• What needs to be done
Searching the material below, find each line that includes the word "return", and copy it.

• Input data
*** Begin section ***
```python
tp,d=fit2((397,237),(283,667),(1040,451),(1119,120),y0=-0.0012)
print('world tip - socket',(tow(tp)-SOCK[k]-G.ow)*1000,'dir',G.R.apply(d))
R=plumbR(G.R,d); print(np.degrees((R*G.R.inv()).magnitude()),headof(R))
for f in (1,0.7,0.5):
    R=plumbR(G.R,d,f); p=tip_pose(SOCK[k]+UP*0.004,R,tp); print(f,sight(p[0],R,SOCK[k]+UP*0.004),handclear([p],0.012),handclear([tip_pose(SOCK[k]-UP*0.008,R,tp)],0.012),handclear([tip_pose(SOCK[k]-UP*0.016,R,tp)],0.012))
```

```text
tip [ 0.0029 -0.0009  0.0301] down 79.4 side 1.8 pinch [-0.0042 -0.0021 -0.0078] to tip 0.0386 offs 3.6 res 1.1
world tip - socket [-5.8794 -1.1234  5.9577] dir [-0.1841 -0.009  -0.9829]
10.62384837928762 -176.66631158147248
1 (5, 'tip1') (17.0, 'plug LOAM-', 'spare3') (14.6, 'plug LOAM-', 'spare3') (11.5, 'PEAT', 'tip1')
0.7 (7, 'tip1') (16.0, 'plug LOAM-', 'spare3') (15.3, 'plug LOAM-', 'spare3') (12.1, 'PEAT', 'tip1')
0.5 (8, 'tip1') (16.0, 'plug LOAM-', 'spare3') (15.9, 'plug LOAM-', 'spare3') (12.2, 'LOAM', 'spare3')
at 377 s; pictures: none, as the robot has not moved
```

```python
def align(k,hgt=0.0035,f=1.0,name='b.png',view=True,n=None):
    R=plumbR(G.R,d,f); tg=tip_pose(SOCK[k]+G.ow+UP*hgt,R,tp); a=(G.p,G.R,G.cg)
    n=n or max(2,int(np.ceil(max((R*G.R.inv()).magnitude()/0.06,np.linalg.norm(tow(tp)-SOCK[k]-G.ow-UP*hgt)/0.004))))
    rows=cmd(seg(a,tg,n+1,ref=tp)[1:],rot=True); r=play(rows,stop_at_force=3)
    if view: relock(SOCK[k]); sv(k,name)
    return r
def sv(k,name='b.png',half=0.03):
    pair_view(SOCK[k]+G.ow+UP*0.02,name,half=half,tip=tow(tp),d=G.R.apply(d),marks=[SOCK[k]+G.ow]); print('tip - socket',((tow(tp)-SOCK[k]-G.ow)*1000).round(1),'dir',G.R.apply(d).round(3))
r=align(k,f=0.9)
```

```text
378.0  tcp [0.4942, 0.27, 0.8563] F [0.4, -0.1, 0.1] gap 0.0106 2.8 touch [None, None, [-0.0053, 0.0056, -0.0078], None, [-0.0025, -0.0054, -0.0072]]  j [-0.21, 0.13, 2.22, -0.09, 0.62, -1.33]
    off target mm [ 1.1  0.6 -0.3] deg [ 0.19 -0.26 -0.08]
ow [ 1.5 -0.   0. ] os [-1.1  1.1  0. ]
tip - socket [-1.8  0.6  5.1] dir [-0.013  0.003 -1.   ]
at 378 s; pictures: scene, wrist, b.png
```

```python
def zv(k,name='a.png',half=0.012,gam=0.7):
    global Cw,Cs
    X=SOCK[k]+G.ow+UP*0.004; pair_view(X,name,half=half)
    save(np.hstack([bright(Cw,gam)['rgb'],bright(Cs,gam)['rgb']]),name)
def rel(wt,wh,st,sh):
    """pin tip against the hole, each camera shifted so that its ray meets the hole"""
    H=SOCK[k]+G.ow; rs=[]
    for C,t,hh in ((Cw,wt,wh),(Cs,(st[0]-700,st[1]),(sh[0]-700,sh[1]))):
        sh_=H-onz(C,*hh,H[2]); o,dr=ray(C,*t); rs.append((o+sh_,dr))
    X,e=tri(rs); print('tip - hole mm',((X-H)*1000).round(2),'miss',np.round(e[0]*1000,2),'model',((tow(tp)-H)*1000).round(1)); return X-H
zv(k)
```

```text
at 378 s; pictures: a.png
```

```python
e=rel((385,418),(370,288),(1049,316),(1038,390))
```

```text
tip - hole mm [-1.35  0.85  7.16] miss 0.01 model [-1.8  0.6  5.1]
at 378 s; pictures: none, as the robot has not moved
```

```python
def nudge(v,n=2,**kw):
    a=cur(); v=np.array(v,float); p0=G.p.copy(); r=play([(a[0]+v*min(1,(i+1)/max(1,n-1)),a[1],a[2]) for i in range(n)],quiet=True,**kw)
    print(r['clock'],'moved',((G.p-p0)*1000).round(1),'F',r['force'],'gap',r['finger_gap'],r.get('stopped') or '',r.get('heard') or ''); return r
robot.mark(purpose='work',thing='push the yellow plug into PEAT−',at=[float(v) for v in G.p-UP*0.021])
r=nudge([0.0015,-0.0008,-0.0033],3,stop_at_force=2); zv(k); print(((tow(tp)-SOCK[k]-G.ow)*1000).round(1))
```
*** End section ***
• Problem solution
    return r
    X,e=tri(rs); print('tip - hole mm',((X-H)*1000).round(2),'miss',np.round(e[0]*1000,2),'model',((tow(tp)-H)*1000).round(1)); return X-H
    print(r['clock'],'moved',((G.p-p0)*1000).round(1),'F',r['force'],'gap',r['finger_gap'],r.get('stopped') or '',r.get('heard') or ''); return r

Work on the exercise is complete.